A five-part doc series exploring the life of late South African President and freedom fighter Nelson Mandela is being readied with his personal archivists providing material. Dogwoof has boarded Mandela: Life (working title) and will launch it the Cannes Market this month.
Directed by South African director Mandla Dube, the series will focus on Mandela’s extraordinary life and specifically the dramatic 1984-1994 period, known as the ‘deadly decade’ during which thousands died in political violence.
It is being billed as “Nelson Mandela’s own story ‘in his own words, narrated in his voice’ and is being made in collaboration with the archive and research team Nelson Mandela personally authorized in 2004, Verne Harris, Razia Saleh and Sahm Venter. They are aiming to make the most rigorously-researched, in-depth and personal long-form doc on his life.

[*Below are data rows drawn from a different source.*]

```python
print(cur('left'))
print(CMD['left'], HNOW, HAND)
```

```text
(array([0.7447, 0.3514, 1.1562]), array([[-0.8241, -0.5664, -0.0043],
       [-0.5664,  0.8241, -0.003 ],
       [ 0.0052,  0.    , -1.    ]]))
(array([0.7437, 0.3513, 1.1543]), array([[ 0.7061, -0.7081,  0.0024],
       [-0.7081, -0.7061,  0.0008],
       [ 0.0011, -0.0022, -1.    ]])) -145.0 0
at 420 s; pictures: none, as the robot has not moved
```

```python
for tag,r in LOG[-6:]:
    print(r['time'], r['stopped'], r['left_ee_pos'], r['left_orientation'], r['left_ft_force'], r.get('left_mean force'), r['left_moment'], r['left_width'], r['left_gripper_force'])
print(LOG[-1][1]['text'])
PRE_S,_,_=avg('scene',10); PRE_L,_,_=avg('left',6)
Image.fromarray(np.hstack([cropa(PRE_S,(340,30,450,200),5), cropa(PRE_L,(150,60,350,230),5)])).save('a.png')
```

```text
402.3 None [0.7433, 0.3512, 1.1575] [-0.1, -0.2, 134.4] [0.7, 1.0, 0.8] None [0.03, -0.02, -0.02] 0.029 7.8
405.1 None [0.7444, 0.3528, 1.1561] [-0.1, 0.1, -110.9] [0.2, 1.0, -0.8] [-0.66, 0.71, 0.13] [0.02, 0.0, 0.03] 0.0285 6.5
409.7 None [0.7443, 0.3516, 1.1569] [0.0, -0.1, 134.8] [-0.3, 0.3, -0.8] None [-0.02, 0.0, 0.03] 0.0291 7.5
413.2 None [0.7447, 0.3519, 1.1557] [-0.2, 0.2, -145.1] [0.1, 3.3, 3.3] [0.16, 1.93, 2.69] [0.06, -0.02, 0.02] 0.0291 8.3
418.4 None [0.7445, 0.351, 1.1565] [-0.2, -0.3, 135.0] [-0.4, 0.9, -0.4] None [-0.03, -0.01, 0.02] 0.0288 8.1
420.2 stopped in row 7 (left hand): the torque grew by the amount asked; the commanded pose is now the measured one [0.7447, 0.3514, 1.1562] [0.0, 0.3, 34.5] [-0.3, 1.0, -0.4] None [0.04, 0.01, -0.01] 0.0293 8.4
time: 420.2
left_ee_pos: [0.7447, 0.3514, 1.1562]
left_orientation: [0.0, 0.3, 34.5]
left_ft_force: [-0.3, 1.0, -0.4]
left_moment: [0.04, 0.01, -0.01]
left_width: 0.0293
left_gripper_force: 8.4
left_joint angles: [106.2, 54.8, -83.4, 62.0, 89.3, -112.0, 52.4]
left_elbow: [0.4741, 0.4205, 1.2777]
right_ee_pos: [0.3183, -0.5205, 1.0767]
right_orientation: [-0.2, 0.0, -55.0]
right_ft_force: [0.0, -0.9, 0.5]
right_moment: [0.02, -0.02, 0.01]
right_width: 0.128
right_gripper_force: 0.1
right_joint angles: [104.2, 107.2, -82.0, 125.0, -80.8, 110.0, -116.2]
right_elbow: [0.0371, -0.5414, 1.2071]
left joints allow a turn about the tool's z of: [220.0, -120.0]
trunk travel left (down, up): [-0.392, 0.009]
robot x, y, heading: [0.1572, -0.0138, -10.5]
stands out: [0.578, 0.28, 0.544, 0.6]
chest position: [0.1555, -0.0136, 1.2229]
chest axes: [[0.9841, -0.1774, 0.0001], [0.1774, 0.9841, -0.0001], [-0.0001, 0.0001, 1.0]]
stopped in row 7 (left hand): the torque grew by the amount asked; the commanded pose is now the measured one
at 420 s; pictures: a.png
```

Mandela began the ‘deadly decade’ imprisoned for life for conspiring to overthrow the state, but was freed in 1990 and went on to establish the country’s first democratic elections in 1994, winning the vote and subsequently leading as President until 1999.
The series has been authorized by the Nelson Mandela Foundation to archival recreate Mandela’s voice from his personal archive and feature previously unreleased material and unpublished letters he wrote while in jail. The foundation, which is the custodian of Mandela’s personal archive, has granted long-time creative partner and publisher of five books with and about him, the right to create the doc series.
Development has been ongoing for two years and is being readied for global release on Freedom Day (April 27) next year, which will be the 31st anniversary of the 1994 election.
Mandela: Life director Dube, whose Netflix action film Silverton Siege is about the moment that sparked the Free Mandela movement, recently secured financing from the Industrial Corporation of South Africa for his next six films, as we revealed last month.